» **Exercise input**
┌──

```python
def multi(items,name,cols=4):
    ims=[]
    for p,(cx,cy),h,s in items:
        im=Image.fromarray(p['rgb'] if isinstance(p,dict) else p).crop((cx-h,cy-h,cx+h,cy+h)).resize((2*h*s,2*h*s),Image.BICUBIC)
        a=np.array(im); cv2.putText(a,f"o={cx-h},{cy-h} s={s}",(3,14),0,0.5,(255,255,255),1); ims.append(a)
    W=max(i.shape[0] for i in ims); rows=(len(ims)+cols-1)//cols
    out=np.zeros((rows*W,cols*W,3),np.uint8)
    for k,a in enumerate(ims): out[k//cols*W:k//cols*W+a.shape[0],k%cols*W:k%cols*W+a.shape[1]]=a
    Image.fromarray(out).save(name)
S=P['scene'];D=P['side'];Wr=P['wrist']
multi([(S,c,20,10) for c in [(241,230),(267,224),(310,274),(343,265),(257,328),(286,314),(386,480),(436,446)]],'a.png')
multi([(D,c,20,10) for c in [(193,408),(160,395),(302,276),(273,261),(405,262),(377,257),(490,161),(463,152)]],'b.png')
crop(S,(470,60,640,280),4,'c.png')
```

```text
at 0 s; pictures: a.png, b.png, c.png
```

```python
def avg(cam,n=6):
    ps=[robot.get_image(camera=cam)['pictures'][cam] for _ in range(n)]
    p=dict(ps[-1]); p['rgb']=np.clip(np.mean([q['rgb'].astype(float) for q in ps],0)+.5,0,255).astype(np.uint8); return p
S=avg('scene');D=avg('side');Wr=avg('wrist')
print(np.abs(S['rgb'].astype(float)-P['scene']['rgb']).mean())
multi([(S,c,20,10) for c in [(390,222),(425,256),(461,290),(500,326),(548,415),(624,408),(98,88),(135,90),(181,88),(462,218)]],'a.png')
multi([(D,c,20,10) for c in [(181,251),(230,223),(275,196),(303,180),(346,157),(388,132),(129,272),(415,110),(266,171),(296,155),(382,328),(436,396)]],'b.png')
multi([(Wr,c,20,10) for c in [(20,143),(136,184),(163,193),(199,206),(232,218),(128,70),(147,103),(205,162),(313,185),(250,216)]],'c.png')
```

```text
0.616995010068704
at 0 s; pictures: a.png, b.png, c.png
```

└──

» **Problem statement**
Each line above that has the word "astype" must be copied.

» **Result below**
    p=dict(ps[-1]); p['rgb']=np.clip(np.mean([q['rgb'].astype(float) for q in ps],0)+.5,0,255).astype(np.uint8); return p
print(np.abs(S['rgb'].astype(float)-P['scene']['rgb']).mean())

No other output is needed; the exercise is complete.